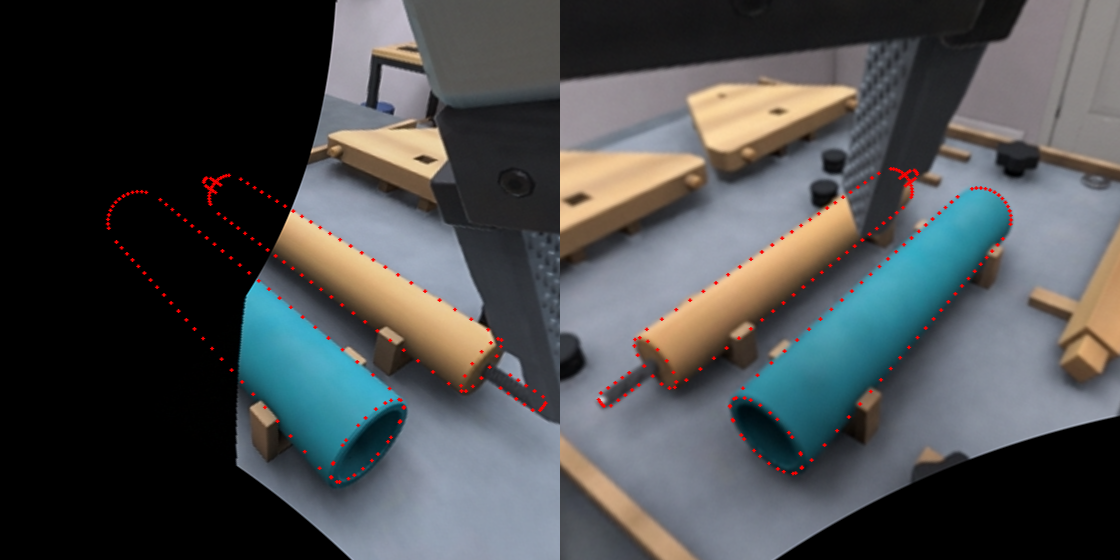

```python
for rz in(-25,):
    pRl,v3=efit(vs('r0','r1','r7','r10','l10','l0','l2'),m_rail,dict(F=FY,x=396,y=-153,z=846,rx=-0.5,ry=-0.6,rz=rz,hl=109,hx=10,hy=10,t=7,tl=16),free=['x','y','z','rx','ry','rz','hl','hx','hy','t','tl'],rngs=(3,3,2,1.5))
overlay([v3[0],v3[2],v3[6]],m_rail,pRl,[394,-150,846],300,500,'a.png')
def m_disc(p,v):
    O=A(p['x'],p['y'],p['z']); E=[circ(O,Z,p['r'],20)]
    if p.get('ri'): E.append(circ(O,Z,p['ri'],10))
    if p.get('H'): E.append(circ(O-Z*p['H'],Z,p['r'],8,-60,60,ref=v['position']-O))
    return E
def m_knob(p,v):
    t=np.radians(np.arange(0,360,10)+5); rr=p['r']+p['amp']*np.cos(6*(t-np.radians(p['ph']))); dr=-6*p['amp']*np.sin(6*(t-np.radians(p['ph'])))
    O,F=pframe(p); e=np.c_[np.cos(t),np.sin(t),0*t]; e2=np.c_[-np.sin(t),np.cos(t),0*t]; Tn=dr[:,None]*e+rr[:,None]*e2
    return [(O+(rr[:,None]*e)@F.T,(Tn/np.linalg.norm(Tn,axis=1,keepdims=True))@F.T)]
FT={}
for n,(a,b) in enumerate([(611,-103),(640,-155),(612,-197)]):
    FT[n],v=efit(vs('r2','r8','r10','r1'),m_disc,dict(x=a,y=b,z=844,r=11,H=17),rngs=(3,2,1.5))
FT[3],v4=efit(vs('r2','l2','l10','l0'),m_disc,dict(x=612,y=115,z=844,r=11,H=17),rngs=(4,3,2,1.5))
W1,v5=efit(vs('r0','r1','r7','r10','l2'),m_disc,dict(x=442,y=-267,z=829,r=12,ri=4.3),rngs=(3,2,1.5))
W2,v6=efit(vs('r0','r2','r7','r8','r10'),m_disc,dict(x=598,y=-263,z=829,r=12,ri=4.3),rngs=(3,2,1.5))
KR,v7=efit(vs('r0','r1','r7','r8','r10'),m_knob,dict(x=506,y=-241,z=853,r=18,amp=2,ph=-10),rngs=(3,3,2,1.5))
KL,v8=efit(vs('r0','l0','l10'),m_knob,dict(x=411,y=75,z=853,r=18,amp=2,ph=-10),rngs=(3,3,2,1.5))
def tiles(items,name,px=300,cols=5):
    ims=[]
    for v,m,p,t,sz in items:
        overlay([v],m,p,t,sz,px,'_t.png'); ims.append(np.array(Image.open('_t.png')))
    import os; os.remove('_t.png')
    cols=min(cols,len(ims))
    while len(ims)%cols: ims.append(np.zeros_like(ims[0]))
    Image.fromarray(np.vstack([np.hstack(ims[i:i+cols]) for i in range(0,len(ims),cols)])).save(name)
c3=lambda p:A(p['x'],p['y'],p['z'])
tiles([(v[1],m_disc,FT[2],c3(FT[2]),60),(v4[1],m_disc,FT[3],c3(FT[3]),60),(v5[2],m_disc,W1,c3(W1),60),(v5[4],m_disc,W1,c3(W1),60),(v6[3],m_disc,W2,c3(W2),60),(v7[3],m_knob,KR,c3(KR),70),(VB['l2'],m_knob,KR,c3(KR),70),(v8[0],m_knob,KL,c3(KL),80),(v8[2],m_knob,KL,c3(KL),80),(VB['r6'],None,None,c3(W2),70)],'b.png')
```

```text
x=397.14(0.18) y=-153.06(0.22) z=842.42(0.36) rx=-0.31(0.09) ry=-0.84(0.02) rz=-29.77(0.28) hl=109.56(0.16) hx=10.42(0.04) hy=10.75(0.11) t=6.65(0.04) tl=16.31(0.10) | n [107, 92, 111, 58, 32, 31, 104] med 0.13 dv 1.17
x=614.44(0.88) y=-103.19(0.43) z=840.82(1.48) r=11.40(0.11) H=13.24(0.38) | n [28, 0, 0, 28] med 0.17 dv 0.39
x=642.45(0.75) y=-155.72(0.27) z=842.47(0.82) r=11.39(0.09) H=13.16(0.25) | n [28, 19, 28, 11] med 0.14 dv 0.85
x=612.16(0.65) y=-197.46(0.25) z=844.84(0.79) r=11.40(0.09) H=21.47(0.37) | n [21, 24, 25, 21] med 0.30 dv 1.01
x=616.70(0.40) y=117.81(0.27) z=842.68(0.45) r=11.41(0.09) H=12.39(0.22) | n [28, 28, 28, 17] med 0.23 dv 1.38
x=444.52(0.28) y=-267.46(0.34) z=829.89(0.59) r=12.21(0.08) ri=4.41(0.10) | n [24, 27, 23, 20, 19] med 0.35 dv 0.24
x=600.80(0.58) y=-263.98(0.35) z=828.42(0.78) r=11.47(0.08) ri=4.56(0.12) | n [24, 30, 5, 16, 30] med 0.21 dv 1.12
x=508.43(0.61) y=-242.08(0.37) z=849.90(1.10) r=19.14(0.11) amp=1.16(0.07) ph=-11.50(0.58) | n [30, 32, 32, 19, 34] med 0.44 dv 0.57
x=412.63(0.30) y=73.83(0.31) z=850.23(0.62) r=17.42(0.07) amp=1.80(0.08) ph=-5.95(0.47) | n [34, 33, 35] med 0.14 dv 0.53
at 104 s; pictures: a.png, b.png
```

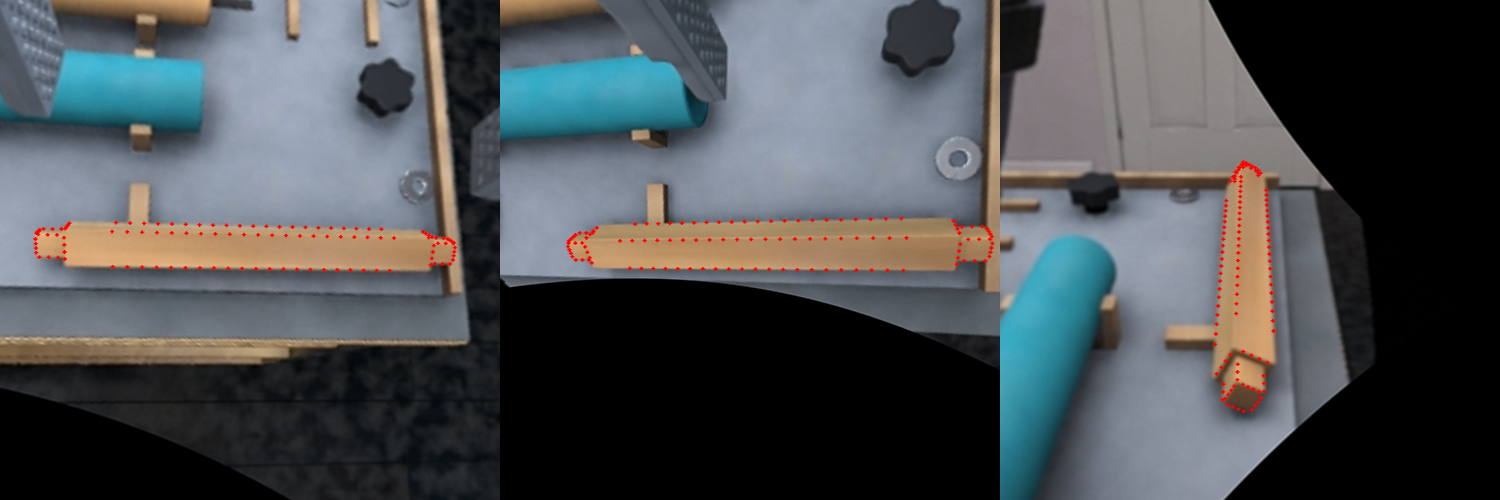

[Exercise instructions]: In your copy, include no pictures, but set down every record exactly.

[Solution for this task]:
```python
for rz in(-25,):
    pRl,v3=efit(vs('r0','r1','r7','r10','l10','l0','l2'),m_rail,dict(F=FY,x=396,y=-153,z=846,rx=-0.5,ry=-0.6,rz=rz,hl=109,hx=10,hy=10,t=7,tl=16),free=['x','y','z','rx','ry','rz','hl','hx','hy','t','tl'],rngs=(3,3,2,1.5))
overlay([v3[0],v3[2],v3[6]],m_rail,pRl,[394,-150,846],300,500,'a.png')
def m_disc(p,v):
    O=A(p['x'],p['y'],p['z']); E=[circ(O,Z,p['r'],20)]
    if p.get('ri'): E.append(circ(O,Z,p['ri'],10))
    if p.get('H'): E.append(circ(O-Z*p['H'],Z,p['r'],8,-60,60,ref=v['position']-O))
    return E
def m_knob(p,v):
    t=np.radians(np.arange(0,360,10)+5); rr=p['r']+p['amp']*np.cos(6*(t-np.radians(p['ph']))); dr=-6*p['amp']*np.sin(6*(t-np.radians(p['ph'])))
    O,F=pframe(p); e=np.c_[np.cos(t),np.sin(t),0*t]; e2=np.c_[-np.sin(t),np.cos(t),0*t]; Tn=dr[:,None]*e+rr[:,None]*e2
    return [(O+(rr[:,None]*e)@F.T,(Tn/np.linalg.norm(Tn,axis=1,keepdims=True))@F.T)]
FT={}
for n,(a,b) in enumerate([(611,-103),(640,-155),(612,-197)]):
    FT[n],v=efit(vs('r2','r8','r10','r1'),m_disc,dict(x=a,y=b,z=844,r=11,H=17),rngs=(3,2,1.5))
FT[3],v4=efit(vs('r2','l2','l10','l0'),m_disc,dict(x=612,y=115,z=844,r=11,H=17),rngs=(4,3,2,1.5))
W1,v5=efit(vs('r0','r1','r7','r10','l2'),m_disc,dict(x=442,y=-267,z=829,r=12,ri=4.3),rngs=(3,2,1.5))
W2,v6=efit(vs('r0','r2','r7','r8','r10'),m_disc,dict(x=598,y=-263,z=829,r=12,ri=4.3),rngs=(3,2,1.5))
KR,v7=efit(vs('r0','r1','r7','r8','r10'),m_knob,dict(x=506,y=-241,z=853,r=18,amp=2,ph=-10),rngs=(3,3,2,1.5))
KL,v8=efit(vs('r0','l0','l10'),m_knob,dict(x=411,y=75,z=853,r=18,amp=2,ph=-10),rngs=(3,3,2,1.5))
def tiles(items,name,px=300,cols=5):
    ims=[]
    for v,m,p,t,sz in items:
        overlay([v],m,p,t,sz,px,'_t.png'); ims.append(np.array(Image.open('_t.png')))
    import os; os.remove('_t.png')
    cols=min(cols,len(ims))
    while len(ims)%cols: ims.append(np.zeros_like(ims[0]))
    Image.fromarray(np.vstack([np.hstack(ims[i:i+cols]) for i in range(0,len(ims),cols)])).save(name)
c3=lambda p:A(p['x'],p['y'],p['z'])
tiles([(v[1],m_disc,FT[2],c3(FT[2]),60),(v4[1],m_disc,FT[3],c3(FT[3]),60),(v5[2],m_disc,W1,c3(W1),60),(v5[4],m_disc,W1,c3(W1),60),(v6[3],m_disc,W2,c3(W2),60),(v7[3],m_knob,KR,c3(KR),70),(VB['l2'],m_knob,KR,c3(KR),70),(v8[0],m_knob,KL,c3(KL),80),(v8[2],m_knob,KL,c3(KL),80),(VB['r6'],None,None,c3(W2),70)],'b.png')
```

```text
x=397.14(0.18) y=-153.06(0.22) z=842.42(0.36) rx=-0.31(0.09) ry=-0.84(0.02) rz=-29.77(0.28) hl=109.56(0.16) hx=10.42(0.04) hy=10.75(0.11) t=6.65(0.04) tl=16.31(0.10) | n [107, 92, 111, 58, 32, 31, 104] med 0.13 dv 1.17
x=614.44(0.88) y=-103.19(0.43) z=840.82(1.48) r=11.40(0.11) H=13.24(0.38) | n [28, 0, 0, 28] med 0.17 dv 0.39
x=642.45(0.75) y=-155.72(0.27) z=842.47(0.82) r=11.39(0.09) H=13.16(0.25) | n [28, 19, 28, 11] med 0.14 dv 0.85
x=612.16(0.65) y=-197.46(0.25) z=844.84(0.79) r=11.40(0.09) H=21.47(0.37) | n [21, 24, 25, 21] med 0.30 dv 1.01
x=616.70(0.40) y=117.81(0.27) z=842.68(0.45) r=11.41(0.09) H=12.39(0.22) | n [28, 28, 28, 17] med 0.23 dv 1.38
x=444.52(0.28) y=-267.46(0.34) z=829.89(0.59) r=12.21(0.08) ri=4.41(0.10) | n [24, 27, 23, 20, 19] med 0.35 dv 0.24
x=600.80(0.58) y=-263.98(0.35) z=828.42(0.78) r=11.47(0.08) ri=4.56(0.12) | n [24, 30, 5, 16, 30] med 0.21 dv 1.12
x=508.43(0.61) y=-242.08(0.37) z=849.90(1.10) r=19.14(0.11) amp=1.16(0.07) ph=-11.50(0.58) | n [30, 32, 32, 19, 34] med 0.44 dv 0.57
x=412.63(0.30) y=73.83(0.31) z=850.23(0.62) r=17.42(0.07) amp=1.80(0.08) ph=-5.95(0.47) | n [34, 33, 35] med 0.14 dv 0.53
at 104 s; pictures: a.png, b.png
```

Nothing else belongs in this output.